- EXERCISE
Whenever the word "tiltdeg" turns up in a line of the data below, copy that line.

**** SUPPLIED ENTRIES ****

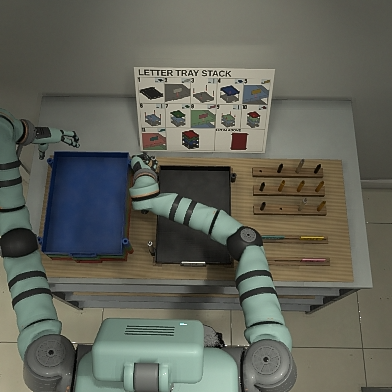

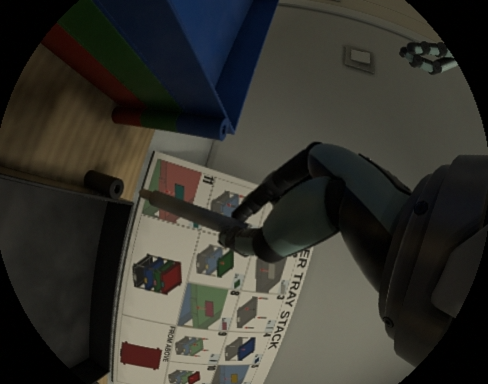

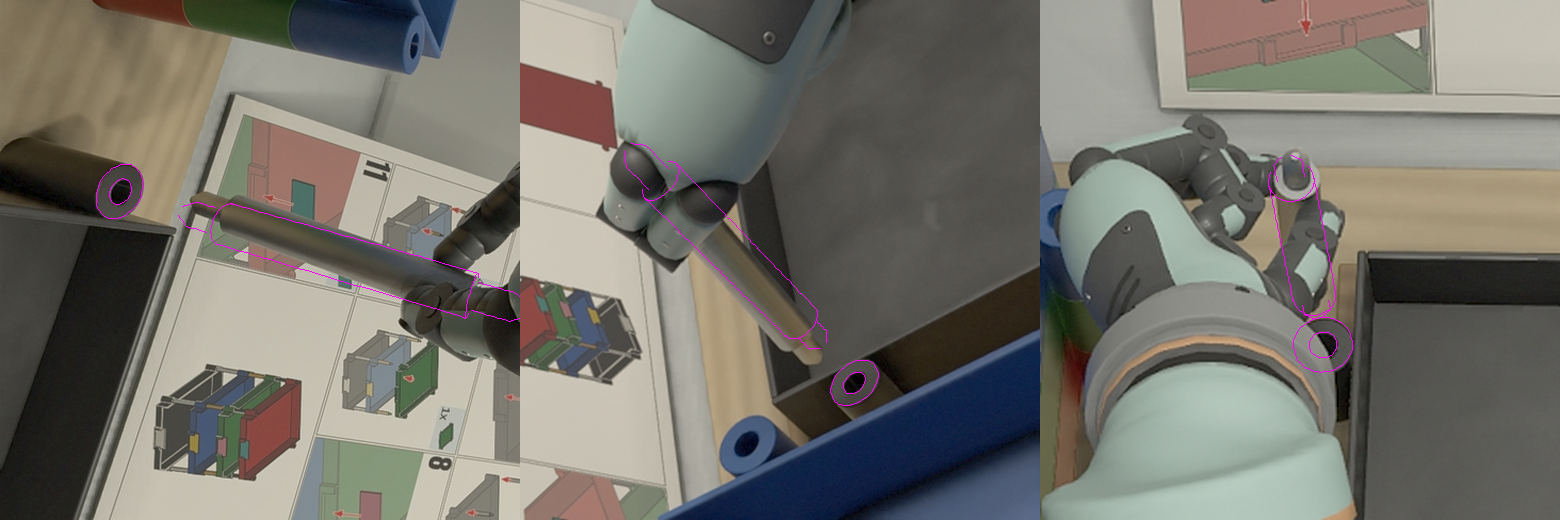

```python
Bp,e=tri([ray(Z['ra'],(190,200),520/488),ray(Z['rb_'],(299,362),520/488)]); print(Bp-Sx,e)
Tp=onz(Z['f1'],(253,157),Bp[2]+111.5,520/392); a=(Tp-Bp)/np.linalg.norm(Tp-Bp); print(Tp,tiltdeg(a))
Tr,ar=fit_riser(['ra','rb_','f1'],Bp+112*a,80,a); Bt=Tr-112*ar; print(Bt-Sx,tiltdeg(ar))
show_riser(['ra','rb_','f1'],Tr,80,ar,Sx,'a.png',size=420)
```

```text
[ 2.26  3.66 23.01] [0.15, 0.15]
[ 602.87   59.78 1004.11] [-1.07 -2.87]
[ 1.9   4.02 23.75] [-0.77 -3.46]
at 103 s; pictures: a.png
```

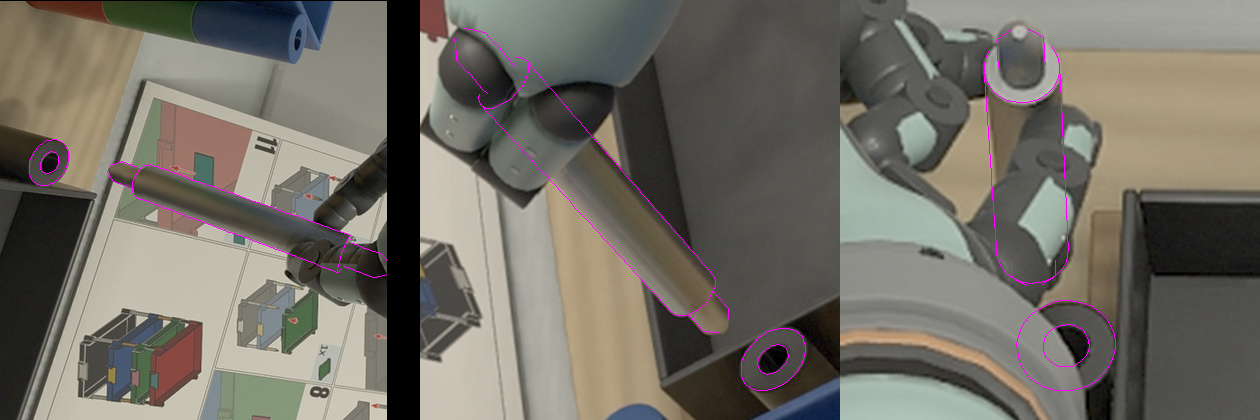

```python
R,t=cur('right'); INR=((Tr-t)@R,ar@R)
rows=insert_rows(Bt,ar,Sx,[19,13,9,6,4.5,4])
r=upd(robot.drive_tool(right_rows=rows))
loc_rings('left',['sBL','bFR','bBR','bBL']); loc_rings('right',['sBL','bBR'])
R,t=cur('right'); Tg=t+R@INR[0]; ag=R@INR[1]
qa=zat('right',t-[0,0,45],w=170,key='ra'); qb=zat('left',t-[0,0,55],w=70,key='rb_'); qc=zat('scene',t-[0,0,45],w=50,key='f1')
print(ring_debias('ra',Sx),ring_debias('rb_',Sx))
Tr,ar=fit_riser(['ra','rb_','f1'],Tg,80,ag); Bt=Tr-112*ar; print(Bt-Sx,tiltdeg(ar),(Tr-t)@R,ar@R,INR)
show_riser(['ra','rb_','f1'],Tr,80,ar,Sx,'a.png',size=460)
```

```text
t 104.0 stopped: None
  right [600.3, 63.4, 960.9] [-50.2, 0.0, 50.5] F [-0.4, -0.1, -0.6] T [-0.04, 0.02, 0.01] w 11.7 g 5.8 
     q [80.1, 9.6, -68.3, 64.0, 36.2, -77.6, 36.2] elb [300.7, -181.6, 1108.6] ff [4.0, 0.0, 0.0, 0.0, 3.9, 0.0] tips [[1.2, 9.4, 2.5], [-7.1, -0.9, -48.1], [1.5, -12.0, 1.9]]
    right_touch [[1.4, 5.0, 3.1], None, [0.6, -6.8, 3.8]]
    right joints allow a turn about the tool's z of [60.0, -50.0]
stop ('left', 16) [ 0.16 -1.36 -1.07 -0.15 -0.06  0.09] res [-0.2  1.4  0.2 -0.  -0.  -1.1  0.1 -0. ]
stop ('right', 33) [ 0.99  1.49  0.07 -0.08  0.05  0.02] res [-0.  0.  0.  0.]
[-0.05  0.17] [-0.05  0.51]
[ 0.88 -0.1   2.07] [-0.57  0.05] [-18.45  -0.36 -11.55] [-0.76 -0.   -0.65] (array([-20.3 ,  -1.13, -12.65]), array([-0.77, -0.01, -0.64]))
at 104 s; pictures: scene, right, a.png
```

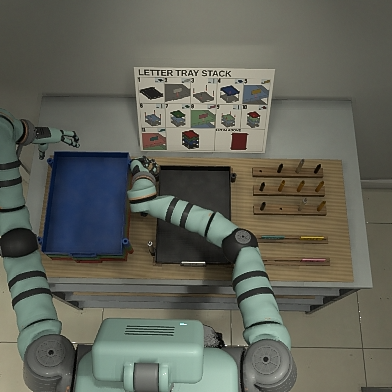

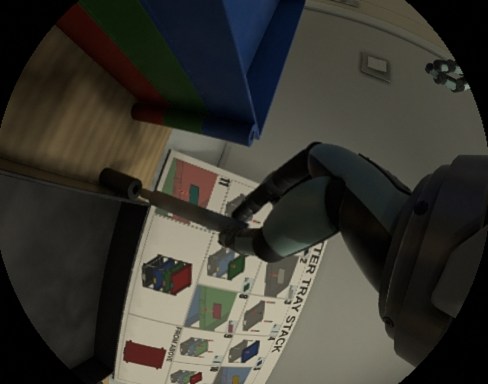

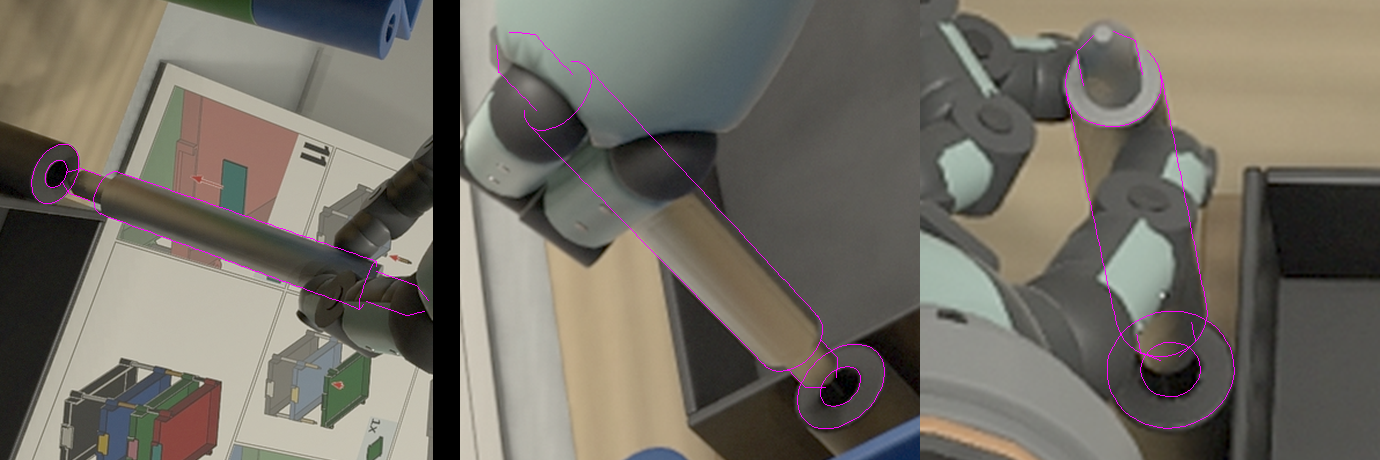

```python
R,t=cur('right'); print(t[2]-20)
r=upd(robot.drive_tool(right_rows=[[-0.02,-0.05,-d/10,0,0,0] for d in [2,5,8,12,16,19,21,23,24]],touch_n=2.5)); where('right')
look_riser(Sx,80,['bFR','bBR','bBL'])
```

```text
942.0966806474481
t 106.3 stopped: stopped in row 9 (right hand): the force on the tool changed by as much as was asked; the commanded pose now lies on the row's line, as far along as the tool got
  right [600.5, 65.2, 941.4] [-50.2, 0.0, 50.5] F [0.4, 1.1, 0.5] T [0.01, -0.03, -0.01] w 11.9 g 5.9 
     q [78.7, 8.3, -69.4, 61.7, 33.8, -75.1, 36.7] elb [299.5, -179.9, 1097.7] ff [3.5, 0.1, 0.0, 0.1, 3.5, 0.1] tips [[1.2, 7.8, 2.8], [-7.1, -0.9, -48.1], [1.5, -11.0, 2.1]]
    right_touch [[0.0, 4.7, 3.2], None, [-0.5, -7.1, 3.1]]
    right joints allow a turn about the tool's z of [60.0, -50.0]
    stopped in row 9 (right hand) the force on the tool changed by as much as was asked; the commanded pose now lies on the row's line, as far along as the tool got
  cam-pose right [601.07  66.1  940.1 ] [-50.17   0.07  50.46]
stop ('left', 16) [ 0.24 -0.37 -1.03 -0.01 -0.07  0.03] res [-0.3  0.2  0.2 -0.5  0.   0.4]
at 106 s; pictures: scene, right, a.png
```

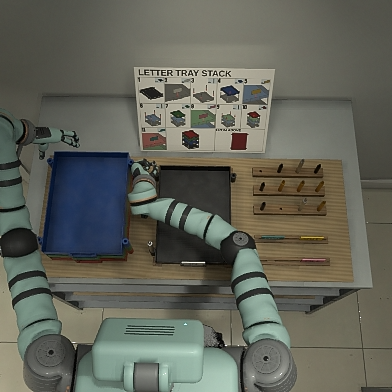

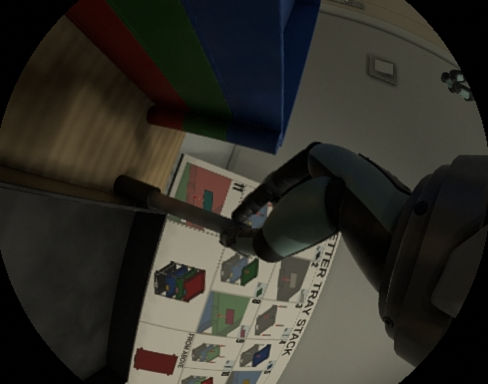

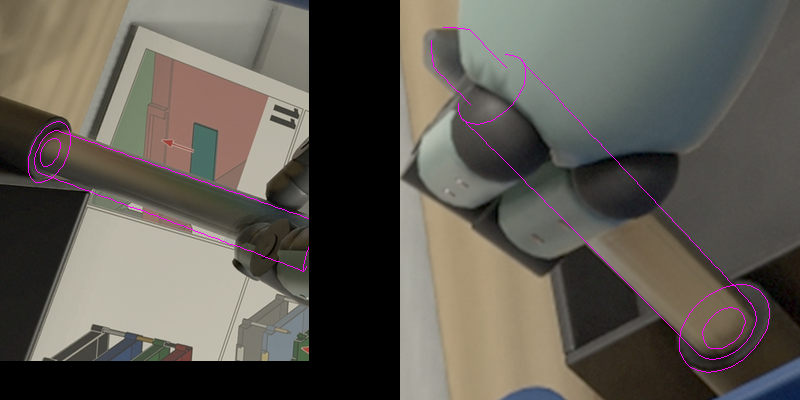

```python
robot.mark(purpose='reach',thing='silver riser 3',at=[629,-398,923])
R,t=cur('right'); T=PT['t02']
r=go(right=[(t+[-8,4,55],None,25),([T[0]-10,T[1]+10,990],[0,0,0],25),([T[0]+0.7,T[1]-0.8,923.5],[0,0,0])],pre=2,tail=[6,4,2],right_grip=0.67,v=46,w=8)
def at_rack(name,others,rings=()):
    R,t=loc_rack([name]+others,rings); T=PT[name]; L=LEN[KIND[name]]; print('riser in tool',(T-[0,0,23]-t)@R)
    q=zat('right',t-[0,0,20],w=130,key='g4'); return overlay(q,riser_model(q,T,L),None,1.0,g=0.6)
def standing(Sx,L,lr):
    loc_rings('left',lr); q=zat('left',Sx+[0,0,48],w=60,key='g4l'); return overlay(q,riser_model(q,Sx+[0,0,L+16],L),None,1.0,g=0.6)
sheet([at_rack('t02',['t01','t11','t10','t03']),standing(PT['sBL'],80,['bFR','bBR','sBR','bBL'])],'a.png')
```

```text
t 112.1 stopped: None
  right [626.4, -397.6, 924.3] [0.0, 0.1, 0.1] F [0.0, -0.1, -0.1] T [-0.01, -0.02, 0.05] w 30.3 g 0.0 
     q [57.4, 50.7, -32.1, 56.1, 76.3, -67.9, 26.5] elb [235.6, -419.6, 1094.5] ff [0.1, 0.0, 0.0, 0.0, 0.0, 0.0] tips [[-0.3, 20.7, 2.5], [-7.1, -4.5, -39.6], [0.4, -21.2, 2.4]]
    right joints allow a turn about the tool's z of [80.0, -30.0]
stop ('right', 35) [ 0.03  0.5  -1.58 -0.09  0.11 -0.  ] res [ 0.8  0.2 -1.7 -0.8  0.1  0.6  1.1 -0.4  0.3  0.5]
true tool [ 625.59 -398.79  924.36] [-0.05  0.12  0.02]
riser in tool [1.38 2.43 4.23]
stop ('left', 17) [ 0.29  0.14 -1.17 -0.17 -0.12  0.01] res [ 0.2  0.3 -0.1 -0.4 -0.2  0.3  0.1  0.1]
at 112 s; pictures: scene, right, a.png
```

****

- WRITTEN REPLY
Tp=onz(Z['f1'],(253,157),Bp[2]+111.5,520/392); a=(Tp-Bp)/np.linalg.norm(Tp-Bp); print(Tp,tiltdeg(a))
Tr,ar=fit_riser(['ra','rb_','f1'],Bp+112*a,80,a); Bt=Tr-112*ar; print(Bt-Sx,tiltdeg(ar))
Tr,ar=fit_riser(['ra','rb_','f1'],Tg,80,ag); Bt=Tr-112*ar; print(Bt-Sx,tiltdeg(ar),(Tr-t)@R,ar@R,INR)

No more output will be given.